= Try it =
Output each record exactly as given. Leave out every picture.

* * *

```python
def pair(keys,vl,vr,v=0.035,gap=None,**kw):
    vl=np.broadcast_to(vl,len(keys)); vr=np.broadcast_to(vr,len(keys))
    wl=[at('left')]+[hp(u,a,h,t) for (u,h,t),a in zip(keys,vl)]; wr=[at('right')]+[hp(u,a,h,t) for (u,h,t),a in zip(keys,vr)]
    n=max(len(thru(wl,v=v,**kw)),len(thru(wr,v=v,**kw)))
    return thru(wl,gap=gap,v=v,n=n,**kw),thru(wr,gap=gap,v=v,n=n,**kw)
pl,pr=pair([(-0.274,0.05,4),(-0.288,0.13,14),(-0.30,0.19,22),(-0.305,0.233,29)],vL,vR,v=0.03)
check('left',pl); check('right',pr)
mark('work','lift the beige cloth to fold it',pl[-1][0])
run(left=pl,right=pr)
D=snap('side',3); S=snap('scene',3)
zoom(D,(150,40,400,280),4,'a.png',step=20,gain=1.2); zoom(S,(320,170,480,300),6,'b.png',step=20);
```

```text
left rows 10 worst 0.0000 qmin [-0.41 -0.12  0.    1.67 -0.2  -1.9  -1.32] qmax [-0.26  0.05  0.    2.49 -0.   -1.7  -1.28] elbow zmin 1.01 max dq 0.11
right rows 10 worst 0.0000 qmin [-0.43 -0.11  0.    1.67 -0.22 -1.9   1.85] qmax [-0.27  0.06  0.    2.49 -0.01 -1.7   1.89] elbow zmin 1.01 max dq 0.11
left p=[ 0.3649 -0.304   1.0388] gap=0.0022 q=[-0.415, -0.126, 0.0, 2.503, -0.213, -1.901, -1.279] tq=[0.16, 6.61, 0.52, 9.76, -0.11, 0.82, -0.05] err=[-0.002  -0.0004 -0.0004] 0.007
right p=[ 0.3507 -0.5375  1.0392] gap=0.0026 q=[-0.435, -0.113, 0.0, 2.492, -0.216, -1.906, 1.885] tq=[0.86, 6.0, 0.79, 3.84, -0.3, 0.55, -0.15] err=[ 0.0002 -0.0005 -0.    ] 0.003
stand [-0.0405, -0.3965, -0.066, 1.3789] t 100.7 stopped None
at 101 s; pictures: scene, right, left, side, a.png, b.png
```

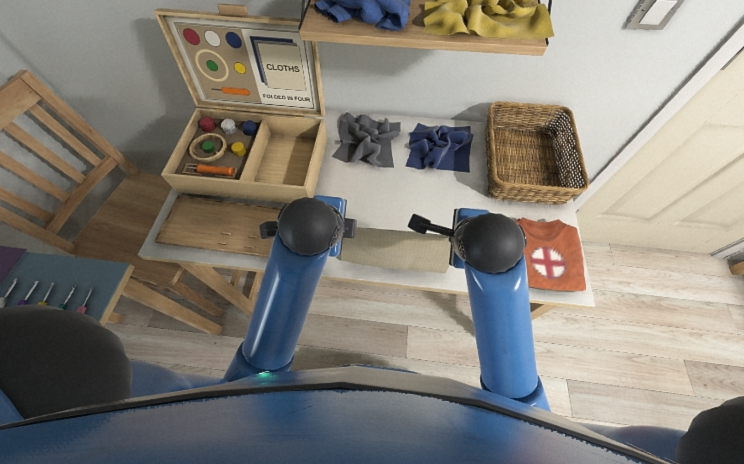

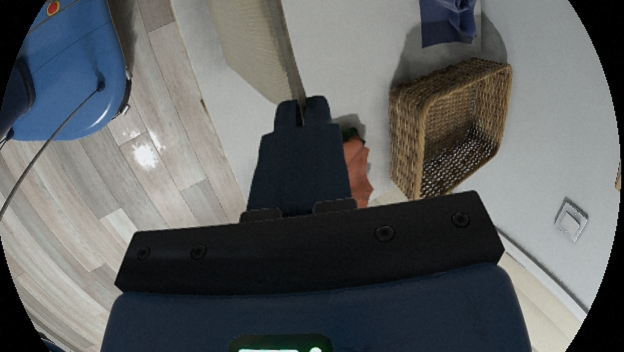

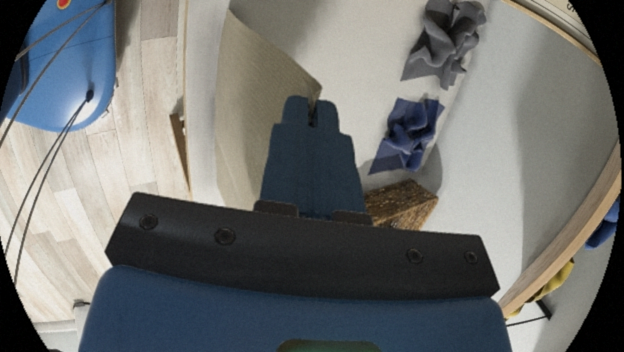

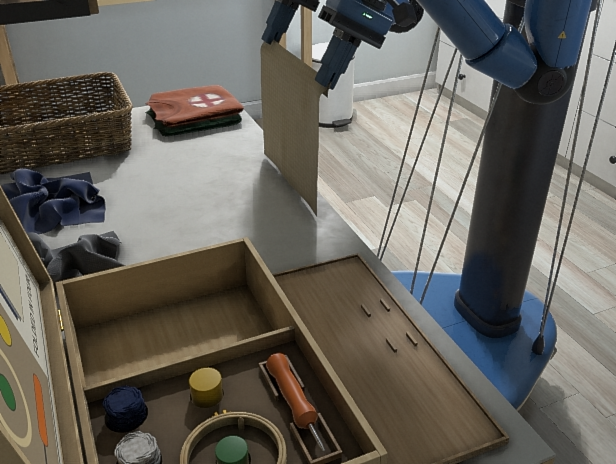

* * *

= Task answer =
```python
def pair(keys,vl,vr,v=0.035,gap=None,**kw):
    vl=np.broadcast_to(vl,len(keys)); vr=np.broadcast_to(vr,len(keys))
    wl=[at('left')]+[hp(u,a,h,t) for (u,h,t),a in zip(keys,vl)]; wr=[at('right')]+[hp(u,a,h,t) for (u,h,t),a in zip(keys,vr)]
    n=max(len(thru(wl,v=v,**kw)),len(thru(wr,v=v,**kw)))
    return thru(wl,gap=gap,v=v,n=n,**kw),thru(wr,gap=gap,v=v,n=n,**kw)
pl,pr=pair([(-0.274,0.05,4),(-0.288,0.13,14),(-0.30,0.19,22),(-0.305,0.233,29)],vL,vR,v=0.03)
check('left',pl); check('right',pr)
mark('work','lift the beige cloth to fold it',pl[-1][0])
run(left=pl,right=pr)
D=snap('side',3); S=snap('scene',3)
zoom(D,(150,40,400,280),4,'a.png',step=20,gain=1.2); zoom(S,(320,170,480,300),6,'b.png',step=20);
```

```text
left rows 10 worst 0.0000 qmin [-0.41 -0.12  0.    1.67 -0.2  -1.9  -1.32] qmax [-0.26  0.05  0.    2.49 -0.   -1.7  -1.28] elbow zmin 1.01 max dq 0.11
right rows 10 worst 0.0000 qmin [-0.43 -0.11  0.    1.67 -0.22 -1.9   1.85] qmax [-0.27  0.06  0.    2.49 -0.01 -1.7   1.89] elbow zmin 1.01 max dq 0.11
left p=[ 0.3649 -0.304   1.0388] gap=0.0022 q=[-0.415, -0.126, 0.0, 2.503, -0.213, -1.901, -1.279] tq=[0.16, 6.61, 0.52, 9.76, -0.11, 0.82, -0.05] err=[-0.002  -0.0004 -0.0004] 0.007
right p=[ 0.3507 -0.5375  1.0392] gap=0.0026 q=[-0.435, -0.113, 0.0, 2.492, -0.216, -1.906, 1.885] tq=[0.86, 6.0, 0.79, 3.84, -0.3, 0.55, -0.15] err=[ 0.0002 -0.0005 -0.    ] 0.003
stand [-0.0405, -0.3965, -0.066, 1.3789] t 100.7 stopped None
at 101 s; pictures: scene, right, left, side, a.png, b.png
```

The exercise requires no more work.